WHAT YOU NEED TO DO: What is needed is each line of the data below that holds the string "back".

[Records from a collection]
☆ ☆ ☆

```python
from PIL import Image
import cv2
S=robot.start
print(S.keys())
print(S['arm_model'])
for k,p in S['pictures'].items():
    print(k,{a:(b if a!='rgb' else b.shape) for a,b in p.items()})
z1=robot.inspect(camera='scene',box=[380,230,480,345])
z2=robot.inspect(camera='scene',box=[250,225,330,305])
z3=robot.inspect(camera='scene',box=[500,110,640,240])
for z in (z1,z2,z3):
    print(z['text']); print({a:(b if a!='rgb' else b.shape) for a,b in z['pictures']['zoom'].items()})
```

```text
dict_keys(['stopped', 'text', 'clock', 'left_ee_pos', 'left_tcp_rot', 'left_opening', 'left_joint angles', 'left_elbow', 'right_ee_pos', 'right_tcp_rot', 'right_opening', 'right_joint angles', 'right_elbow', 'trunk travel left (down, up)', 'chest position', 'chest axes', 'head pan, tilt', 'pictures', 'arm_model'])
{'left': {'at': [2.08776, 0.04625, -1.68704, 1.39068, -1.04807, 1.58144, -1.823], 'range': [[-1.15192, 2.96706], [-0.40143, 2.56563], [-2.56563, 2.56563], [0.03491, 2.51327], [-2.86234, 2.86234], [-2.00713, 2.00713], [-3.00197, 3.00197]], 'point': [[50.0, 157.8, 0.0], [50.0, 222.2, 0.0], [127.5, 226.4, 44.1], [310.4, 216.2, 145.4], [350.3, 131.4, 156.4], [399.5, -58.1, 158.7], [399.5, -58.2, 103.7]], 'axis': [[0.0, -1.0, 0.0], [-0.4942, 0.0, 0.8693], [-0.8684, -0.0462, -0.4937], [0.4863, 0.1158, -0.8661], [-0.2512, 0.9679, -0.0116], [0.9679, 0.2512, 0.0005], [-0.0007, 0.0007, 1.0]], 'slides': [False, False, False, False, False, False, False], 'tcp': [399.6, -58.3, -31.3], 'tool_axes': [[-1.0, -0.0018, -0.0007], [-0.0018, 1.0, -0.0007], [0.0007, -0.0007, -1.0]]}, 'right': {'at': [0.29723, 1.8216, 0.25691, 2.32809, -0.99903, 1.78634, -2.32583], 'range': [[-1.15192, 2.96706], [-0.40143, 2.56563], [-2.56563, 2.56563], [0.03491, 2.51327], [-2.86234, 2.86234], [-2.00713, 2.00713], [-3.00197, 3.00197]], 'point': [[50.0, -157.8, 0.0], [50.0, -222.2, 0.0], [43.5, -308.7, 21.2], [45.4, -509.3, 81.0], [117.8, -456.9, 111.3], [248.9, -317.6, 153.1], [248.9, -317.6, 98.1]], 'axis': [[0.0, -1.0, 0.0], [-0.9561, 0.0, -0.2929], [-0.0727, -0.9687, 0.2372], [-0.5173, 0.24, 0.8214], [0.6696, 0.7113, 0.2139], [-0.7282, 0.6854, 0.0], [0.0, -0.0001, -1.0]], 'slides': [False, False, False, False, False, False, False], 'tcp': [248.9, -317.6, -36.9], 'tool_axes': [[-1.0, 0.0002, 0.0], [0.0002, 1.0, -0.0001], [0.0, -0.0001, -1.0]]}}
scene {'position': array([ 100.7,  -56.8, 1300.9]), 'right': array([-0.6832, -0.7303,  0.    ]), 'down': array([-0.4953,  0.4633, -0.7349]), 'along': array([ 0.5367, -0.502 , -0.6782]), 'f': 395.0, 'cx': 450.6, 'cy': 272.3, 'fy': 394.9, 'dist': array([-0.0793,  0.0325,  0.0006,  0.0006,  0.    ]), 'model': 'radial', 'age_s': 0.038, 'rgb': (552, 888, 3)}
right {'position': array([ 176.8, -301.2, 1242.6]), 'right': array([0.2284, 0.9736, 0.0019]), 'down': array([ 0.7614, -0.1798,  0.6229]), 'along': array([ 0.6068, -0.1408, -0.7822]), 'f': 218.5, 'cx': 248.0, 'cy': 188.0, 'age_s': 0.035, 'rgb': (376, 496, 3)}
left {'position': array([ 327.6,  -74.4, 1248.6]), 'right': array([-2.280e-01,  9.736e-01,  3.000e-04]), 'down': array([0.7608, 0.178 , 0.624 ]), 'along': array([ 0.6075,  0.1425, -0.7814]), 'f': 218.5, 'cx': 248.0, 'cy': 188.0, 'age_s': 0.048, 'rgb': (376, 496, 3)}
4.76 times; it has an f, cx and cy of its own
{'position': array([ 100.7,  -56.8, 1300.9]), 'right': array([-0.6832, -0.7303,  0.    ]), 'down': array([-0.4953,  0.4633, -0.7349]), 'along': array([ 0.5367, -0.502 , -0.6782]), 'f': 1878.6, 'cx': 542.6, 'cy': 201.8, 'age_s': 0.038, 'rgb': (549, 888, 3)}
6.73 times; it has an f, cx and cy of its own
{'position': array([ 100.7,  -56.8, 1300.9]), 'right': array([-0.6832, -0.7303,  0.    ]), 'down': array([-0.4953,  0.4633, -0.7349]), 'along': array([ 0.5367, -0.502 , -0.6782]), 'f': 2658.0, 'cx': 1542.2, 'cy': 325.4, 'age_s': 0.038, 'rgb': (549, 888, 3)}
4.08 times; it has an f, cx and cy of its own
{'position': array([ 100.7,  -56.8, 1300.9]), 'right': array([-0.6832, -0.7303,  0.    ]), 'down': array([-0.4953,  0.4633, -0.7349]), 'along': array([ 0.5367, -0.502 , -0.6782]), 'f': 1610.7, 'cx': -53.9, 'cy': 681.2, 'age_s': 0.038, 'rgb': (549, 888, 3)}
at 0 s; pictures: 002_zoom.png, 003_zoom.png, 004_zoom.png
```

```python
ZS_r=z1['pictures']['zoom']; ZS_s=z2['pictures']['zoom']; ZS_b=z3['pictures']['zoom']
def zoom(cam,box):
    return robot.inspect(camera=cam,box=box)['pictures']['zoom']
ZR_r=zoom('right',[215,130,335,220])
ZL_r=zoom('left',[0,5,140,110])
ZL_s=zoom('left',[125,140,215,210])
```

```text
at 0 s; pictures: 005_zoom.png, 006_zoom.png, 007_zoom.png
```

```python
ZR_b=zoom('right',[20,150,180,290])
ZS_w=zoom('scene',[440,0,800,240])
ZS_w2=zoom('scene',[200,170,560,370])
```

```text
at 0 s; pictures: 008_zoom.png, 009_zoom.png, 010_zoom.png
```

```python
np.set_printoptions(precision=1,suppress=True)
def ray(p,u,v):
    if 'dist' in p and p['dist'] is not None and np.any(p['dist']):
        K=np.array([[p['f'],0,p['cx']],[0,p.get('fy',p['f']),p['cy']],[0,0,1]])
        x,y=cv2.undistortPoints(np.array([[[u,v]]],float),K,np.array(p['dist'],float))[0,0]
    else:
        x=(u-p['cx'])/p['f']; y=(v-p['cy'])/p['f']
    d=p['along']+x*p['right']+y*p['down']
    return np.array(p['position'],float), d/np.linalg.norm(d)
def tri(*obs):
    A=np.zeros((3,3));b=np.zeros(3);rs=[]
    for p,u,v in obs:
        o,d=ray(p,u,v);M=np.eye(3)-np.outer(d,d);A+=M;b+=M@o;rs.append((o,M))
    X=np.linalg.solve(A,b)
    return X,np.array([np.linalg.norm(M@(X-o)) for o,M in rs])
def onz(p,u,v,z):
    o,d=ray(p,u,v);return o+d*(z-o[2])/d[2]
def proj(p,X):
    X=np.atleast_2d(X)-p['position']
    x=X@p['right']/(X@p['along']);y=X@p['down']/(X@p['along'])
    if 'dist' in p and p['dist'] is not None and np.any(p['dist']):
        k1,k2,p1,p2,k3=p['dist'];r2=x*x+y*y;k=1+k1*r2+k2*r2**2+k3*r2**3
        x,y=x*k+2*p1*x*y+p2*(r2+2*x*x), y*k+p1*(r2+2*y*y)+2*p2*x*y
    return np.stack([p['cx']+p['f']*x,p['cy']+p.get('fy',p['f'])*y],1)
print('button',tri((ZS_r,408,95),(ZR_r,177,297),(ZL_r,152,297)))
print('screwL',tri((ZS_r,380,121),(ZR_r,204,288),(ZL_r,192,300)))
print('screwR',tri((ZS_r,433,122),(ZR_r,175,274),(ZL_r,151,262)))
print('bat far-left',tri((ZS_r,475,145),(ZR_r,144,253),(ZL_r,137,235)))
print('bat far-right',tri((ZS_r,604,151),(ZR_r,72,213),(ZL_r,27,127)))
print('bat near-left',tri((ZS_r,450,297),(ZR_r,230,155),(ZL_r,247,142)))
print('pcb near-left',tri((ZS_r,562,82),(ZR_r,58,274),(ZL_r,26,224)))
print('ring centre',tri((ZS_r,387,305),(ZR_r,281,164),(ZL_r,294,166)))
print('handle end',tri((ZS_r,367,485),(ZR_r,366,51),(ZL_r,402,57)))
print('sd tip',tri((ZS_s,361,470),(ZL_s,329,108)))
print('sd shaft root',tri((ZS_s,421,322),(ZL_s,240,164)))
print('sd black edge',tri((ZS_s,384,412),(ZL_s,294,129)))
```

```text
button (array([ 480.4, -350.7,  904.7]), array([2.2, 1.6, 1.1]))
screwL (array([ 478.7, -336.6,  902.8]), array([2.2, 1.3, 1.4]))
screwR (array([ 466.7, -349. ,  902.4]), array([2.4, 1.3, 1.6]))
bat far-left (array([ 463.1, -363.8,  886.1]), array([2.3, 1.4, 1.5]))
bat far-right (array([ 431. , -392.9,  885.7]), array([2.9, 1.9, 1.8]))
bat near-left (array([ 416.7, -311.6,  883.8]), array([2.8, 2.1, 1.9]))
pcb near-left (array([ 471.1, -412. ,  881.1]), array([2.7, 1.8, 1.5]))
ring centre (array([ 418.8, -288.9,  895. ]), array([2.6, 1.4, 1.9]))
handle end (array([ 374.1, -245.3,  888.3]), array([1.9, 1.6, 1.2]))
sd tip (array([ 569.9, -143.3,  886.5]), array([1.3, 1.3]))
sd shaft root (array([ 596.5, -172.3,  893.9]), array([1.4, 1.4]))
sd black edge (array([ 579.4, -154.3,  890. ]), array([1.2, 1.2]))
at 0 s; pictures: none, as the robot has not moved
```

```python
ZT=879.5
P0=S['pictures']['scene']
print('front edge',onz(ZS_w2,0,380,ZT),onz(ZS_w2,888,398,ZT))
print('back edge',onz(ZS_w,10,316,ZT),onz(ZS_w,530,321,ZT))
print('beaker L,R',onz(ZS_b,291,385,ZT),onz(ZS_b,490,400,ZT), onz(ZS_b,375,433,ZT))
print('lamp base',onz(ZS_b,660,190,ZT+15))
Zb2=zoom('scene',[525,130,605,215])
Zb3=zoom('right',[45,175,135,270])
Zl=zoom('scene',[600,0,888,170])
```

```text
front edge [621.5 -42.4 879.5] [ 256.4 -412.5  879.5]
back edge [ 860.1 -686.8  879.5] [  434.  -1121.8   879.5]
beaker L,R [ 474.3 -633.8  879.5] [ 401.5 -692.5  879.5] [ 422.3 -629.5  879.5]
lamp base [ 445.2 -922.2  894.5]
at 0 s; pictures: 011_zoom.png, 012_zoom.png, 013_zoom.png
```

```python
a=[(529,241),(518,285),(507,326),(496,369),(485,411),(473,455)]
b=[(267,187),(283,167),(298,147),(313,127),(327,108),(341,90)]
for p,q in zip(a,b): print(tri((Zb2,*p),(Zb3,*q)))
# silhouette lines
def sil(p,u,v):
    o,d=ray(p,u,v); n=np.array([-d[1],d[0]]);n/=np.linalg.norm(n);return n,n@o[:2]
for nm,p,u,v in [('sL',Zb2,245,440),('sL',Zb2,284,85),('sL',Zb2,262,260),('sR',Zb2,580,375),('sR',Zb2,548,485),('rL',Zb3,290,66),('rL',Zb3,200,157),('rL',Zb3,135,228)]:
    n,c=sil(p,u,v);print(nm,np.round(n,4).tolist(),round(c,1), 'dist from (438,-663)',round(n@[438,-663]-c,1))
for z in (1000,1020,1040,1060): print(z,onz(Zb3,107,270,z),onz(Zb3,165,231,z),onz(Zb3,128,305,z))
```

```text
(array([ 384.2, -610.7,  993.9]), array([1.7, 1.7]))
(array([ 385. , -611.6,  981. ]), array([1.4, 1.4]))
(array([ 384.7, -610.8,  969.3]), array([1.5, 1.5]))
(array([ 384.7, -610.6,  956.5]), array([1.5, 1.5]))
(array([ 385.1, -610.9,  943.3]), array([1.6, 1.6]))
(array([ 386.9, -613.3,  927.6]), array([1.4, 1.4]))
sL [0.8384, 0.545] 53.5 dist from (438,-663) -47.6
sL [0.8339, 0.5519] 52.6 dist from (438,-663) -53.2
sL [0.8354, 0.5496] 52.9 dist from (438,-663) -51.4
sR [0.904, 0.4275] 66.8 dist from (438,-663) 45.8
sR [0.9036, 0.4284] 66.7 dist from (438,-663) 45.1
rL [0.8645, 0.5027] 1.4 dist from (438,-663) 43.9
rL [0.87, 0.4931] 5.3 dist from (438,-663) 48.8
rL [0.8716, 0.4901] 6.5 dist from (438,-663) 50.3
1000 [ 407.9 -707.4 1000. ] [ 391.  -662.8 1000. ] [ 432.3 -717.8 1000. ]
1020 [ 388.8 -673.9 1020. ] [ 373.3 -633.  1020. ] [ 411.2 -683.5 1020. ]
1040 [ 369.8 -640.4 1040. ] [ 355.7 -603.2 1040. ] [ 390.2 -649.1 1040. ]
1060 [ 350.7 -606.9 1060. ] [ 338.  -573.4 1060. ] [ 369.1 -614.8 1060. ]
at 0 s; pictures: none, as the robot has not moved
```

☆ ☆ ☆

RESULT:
print('back edge',onz(ZS_w,10,316,ZT),onz(ZS_w,530,321,ZT))
back edge [ 860.1 -686.8  879.5] [  434.  -1121.8   879.5]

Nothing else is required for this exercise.